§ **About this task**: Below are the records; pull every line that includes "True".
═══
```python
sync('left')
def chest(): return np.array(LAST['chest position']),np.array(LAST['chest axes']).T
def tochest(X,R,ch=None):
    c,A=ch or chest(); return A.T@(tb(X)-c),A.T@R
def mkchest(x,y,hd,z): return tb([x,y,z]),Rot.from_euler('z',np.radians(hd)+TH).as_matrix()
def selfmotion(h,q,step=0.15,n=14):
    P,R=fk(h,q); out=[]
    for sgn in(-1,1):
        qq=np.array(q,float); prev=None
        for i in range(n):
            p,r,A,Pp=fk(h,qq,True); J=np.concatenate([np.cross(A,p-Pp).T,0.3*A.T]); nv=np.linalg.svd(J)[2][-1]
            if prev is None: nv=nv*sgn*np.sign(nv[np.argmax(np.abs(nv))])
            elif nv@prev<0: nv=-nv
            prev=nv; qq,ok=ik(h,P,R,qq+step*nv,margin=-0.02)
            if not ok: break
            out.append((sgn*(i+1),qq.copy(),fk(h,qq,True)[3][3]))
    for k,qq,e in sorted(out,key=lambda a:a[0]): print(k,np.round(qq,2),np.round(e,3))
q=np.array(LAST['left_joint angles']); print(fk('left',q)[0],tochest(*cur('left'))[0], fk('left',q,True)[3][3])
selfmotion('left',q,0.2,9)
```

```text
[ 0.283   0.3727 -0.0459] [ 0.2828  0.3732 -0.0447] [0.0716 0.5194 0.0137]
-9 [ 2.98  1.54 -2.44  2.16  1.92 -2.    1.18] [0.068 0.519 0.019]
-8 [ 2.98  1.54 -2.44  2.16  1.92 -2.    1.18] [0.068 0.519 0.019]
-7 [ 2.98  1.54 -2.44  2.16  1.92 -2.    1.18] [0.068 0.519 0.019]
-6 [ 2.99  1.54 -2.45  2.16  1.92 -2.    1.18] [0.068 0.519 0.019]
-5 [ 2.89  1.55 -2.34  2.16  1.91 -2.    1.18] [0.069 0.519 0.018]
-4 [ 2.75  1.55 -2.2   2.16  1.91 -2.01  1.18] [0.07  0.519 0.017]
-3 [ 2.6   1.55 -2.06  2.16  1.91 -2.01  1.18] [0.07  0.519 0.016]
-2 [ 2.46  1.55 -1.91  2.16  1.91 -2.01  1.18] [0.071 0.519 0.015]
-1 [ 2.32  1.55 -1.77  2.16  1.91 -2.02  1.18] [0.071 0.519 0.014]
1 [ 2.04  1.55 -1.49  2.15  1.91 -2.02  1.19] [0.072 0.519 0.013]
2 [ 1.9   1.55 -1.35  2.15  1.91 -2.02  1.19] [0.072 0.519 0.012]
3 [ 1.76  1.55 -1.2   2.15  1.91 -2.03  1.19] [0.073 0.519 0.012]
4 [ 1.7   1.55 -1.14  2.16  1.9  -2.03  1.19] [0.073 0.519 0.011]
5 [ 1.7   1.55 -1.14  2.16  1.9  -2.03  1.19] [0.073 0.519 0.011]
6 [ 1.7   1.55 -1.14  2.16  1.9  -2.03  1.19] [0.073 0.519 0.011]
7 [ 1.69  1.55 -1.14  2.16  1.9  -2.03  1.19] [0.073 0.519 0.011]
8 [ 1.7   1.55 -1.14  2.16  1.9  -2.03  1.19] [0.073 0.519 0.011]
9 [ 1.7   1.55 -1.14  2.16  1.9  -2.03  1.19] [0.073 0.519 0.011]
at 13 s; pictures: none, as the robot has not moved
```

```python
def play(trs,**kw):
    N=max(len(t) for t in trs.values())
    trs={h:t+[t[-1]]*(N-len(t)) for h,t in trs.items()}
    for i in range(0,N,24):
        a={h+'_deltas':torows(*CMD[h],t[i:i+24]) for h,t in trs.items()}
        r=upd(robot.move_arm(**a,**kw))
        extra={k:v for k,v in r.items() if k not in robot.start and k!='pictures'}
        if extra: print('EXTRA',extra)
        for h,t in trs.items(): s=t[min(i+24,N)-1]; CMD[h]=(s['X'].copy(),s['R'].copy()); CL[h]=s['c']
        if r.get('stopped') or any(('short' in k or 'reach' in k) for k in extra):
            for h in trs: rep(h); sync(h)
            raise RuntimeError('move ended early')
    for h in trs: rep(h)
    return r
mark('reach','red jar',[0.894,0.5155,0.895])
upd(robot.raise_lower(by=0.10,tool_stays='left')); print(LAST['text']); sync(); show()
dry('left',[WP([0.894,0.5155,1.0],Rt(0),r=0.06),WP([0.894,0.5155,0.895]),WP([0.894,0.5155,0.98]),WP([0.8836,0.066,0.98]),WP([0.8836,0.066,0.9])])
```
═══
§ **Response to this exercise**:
            p,r,A,Pp=fk(h,qq,True); J=np.concatenate([np.cross(A,p-Pp).T,0.3*A.T]); nv=np.linalg.svd(J)[2][-1]
            out.append((sgn*(i+1),qq.copy(),fk(h,qq,True)[3][3]))
q=np.array(LAST['left_joint angles']); print(fk('left',q)[0],tochest(*cur('left'))[0], fk('left',q,True)[3][3])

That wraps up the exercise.